Dustin Lynch chronology
| Where It's At (2014) | Current Mood (2017) | Tullahoma (2020) |

Singles from Current Mood
- "Seein' Red" Released: July 11, 2016; "Small Town Boy" Released: February 17, 2017; "I'd Be Jealous Too" Released: October 23, 2017;

= Current Mood =

Current Mood is the third studio album by American country music singer Dustin Lynch. It was released on September 8, 2017, via Broken Bow Records.

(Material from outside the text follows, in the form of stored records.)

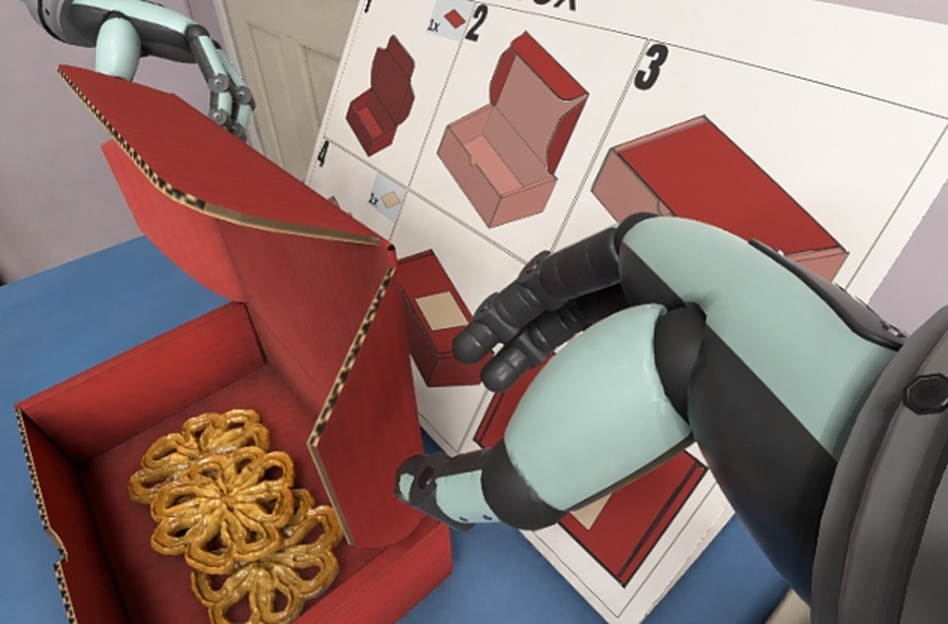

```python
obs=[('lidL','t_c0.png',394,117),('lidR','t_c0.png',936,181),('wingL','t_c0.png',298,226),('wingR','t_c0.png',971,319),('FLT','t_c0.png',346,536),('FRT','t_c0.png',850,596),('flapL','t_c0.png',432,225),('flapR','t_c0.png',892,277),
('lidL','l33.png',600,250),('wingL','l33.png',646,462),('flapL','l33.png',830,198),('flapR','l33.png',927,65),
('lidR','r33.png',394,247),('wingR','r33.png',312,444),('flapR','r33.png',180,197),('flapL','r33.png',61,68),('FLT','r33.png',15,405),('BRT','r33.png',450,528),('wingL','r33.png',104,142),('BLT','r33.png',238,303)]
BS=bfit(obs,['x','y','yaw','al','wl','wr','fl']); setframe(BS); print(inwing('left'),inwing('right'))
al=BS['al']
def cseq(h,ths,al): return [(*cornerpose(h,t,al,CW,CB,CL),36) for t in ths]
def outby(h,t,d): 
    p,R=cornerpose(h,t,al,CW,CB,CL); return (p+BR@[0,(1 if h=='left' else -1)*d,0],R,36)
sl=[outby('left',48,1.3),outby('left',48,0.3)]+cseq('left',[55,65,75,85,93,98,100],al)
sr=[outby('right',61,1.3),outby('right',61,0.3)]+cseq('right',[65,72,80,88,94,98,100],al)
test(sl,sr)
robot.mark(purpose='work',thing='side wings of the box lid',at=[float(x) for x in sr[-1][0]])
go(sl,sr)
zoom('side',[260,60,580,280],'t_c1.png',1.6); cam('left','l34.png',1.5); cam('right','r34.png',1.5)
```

The album includes the singles "Seein' Red", "Small Town Boy", and "I'd Be Jealous Too". The first two singles have both reached number one on the Country Airplay chart.

==Content==
In advance of the album's release, Lynch released pictures of himself on Twitter wearing shirts related to the album's lyrics and song titles.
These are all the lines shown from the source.